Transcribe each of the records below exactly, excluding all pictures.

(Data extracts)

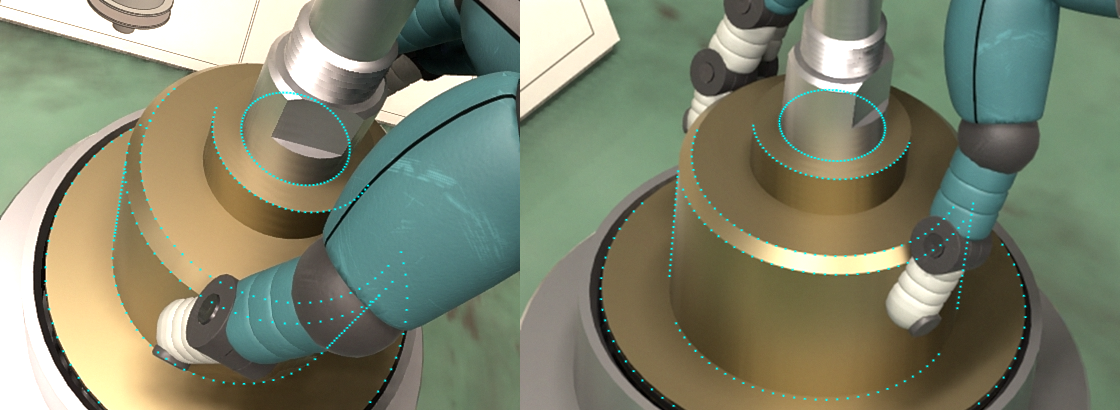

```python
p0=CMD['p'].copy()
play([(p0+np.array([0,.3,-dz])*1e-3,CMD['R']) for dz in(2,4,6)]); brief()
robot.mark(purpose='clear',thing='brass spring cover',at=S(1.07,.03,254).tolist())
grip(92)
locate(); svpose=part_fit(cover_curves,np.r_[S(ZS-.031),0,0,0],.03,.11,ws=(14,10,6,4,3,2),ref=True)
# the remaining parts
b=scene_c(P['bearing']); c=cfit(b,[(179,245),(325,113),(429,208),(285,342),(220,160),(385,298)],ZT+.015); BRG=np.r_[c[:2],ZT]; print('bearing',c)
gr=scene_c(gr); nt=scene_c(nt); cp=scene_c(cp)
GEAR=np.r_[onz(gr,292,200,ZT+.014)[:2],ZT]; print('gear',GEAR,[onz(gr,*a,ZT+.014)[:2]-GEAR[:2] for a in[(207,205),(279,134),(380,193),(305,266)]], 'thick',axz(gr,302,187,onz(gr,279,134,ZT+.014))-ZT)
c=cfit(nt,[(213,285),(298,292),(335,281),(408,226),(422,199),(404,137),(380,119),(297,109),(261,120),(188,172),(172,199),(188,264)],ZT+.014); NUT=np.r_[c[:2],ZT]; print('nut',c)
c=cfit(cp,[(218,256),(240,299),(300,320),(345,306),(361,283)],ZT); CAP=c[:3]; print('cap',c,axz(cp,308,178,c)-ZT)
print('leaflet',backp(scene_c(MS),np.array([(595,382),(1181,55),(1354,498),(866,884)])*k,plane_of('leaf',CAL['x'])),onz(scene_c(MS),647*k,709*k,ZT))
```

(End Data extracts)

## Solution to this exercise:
```python
p0=CMD['p'].copy()
play([(p0+np.array([0,.3,-dz])*1e-3,CMD['R']) for dz in(2,4,6)]); brief()
robot.mark(purpose='clear',thing='brass spring cover',at=S(1.07,.03,254).tolist())
grip(92)
locate(); svpose=part_fit(cover_curves,np.r_[S(ZS-.031),0,0,0],.03,.11,ws=(14,10,6,4,3,2),ref=True)
# the remaining parts
b=scene_c(P['bearing']); c=cfit(b,[(179,245),(325,113),(429,208),(285,342),(220,160),(385,298)],ZT+.015); BRG=np.r_[c[:2],ZT]; print('bearing',c)
gr=scene_c(gr); nt=scene_c(nt); cp=scene_c(cp)
GEAR=np.r_[onz(gr,292,200,ZT+.014)[:2],ZT]; print('gear',GEAR,[onz(gr,*a,ZT+.014)[:2]-GEAR[:2] for a in[(207,205),(279,134),(380,193),(305,266)]], 'thick',axz(gr,302,187,onz(gr,279,134,ZT+.014))-ZT)
c=cfit(nt,[(213,285),(298,292),(335,281),(408,226),(422,199),(404,137),(380,119),(297,109),(261,120),(188,172),(172,199),(188,264)],ZT+.014); NUT=np.r_[c[:2],ZT]; print('nut',c)
c=cfit(cp,[(218,256),(240,299),(300,320),(345,306),(361,283)],ZT); CAP=c[:3]; print('cap',c,axz(cp,308,178,c)-ZT)
print('leaflet',backp(scene_c(MS),np.array([(595,382),(1181,55),(1354,498),(866,884)])*k,plane_of('leaf',CAL['x'])),onz(scene_c(MS),647*k,709*k,ZT))
```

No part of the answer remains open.